Или ещё — внушают и внушают нам иные — у Ершова во главе угла «демократич. сатира», «разночинский этап освободит. движ-я», «главное произв.» как «сатирич. сказка», «острая критика царизма и чиновничества»… Нет, не то сложилось у Ершова, сибирского мальчика из захолустья, потом тобольского гимназиста, когда он — ещё позже — двинулся и временно осел для огранки и шлифовки знаний и дарованья на брегах Невы, в лучшем тогда высшем учебном заведении державы. Не вызвал у него Питер величавого презрения к Родине или вообще отрицания её до самых твердынь её государственности. Ведь для чего-то — и для вразумления же кого-то — к этому времени, то есть к 30-м годам XIX столетия, уже вполне уравновесил свой ум, свою душу и лиру Пушкин. Как совершенно Провидение, которое свело Ершова с Пушкиным в зрелости, с Пушкиным-семьянином, да и во всех отношениях не мальчиком, но мужем!

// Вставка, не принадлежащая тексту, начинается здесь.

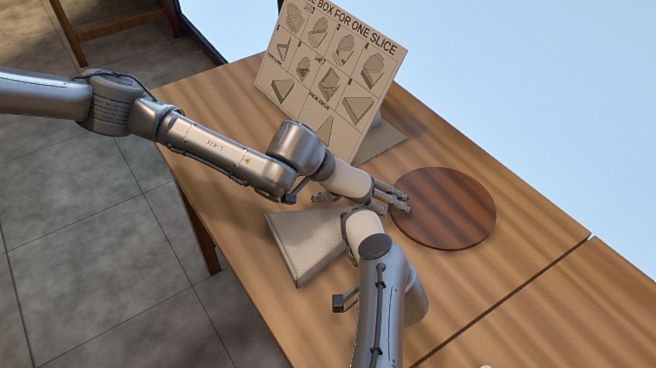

Да, слабоватого мозгами и взбалмошного старикашку-жениха на троне —
Вишь, что старый хрен затеял:Хочет жать там, где не сеял!Полно, больно лаком стал —
этого субъекта Ершов удачно преподнес. Однако ни в какую «критику самодержавия», а заодно ни в какую истовую проповедь «монархизма» (нам она и сегодня знакома) Ершов не пускался. Был он, конечно, человек весьма демократичный — в смысле своего происхождения от простого полицейского чиновника, в смысле своей душевной коренной народности. Но «развенчания»… Разве не ясно, что «развенчать», да ещё как, можно иную даже, не найду слова точней, демократию — с её бюрократически-газетными «правами», с её во всем «научностью», как у Базарова, с её не подсудными никому личностями-сверхчеловеками. (Мастерски Ершов набросал такую личность в «Фоме-кузнеце» — вроде бы первоначальный эскиз, а по коже идет холодок. Готовилось что-то не слабее Алеко из «Цыган», и только радостно ощущать здесь опять пушкинский настрой, к тому же при полнейшем, совершенно без риторики, достовернейшем реализме.) А читая Ершова, приходишь и к другим сравнениям. Что, например, важнее: свободная любовь между какими-нибудь детьми Монтекки и Капулетти (им по тринадцать лет, и они решили соединиться друг с другом совершенно без спроса у консервативных родителей) — или же высокая несвобода от данного слова, которая странно роднит атамана Грозу с татаркой Сузге? Чудо-красавица, она обрекла себя на гибель потому, что дала честное слово и казаку Грозе, и своему народу. Это ведь весомее, чем «необоримая страсть» двух итальянских тинэйджеров? И это ведь трагичнее?